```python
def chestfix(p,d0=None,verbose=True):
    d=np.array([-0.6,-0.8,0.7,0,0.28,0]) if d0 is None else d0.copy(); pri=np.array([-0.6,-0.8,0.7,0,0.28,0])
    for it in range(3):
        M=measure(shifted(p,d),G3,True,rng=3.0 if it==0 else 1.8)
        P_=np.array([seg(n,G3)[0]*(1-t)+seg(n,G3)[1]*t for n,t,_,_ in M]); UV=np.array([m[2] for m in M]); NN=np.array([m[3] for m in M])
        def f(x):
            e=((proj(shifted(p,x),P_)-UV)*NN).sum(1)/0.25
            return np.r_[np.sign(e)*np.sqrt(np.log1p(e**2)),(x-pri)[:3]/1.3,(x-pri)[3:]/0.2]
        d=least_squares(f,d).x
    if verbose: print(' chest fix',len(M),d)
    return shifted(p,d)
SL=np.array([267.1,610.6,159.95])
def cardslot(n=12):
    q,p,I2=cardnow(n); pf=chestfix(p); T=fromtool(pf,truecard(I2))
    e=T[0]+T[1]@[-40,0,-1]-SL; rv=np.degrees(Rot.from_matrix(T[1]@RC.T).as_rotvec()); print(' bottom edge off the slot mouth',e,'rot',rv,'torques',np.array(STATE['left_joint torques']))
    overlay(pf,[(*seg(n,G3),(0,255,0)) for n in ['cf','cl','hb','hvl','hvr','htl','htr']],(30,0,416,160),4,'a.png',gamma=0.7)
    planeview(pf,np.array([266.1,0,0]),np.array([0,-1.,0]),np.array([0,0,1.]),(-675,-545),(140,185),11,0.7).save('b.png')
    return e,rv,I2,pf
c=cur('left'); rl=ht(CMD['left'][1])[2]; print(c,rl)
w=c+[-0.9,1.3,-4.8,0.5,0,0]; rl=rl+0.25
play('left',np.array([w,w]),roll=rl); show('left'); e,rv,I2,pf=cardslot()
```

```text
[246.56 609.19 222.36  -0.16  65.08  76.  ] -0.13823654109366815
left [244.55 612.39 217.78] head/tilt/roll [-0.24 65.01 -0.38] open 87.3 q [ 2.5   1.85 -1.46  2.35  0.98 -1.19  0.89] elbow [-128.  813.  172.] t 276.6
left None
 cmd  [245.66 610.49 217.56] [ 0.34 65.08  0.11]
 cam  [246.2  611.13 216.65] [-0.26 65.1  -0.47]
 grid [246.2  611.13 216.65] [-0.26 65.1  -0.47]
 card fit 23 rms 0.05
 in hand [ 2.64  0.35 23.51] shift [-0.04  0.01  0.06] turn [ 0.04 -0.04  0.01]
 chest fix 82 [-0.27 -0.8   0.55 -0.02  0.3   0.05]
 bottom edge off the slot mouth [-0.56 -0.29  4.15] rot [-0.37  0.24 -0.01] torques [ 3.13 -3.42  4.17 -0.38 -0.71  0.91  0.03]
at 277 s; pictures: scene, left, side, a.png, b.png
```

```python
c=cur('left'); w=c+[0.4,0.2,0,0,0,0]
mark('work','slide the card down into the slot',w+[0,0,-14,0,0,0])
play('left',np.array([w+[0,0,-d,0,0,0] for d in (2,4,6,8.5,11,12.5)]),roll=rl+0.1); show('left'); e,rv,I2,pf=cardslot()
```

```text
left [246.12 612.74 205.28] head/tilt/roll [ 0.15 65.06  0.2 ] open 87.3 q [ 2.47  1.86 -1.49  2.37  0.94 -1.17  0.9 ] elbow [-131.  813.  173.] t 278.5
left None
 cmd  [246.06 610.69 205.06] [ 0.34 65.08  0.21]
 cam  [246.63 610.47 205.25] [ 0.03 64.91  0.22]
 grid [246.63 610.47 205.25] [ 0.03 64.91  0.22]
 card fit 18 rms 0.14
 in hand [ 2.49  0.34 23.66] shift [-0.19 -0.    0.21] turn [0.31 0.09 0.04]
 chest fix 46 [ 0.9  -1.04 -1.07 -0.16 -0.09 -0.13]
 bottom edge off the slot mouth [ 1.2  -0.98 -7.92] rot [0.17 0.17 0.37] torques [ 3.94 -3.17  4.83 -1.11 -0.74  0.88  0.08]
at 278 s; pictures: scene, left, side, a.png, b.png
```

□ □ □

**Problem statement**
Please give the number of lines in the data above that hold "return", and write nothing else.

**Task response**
3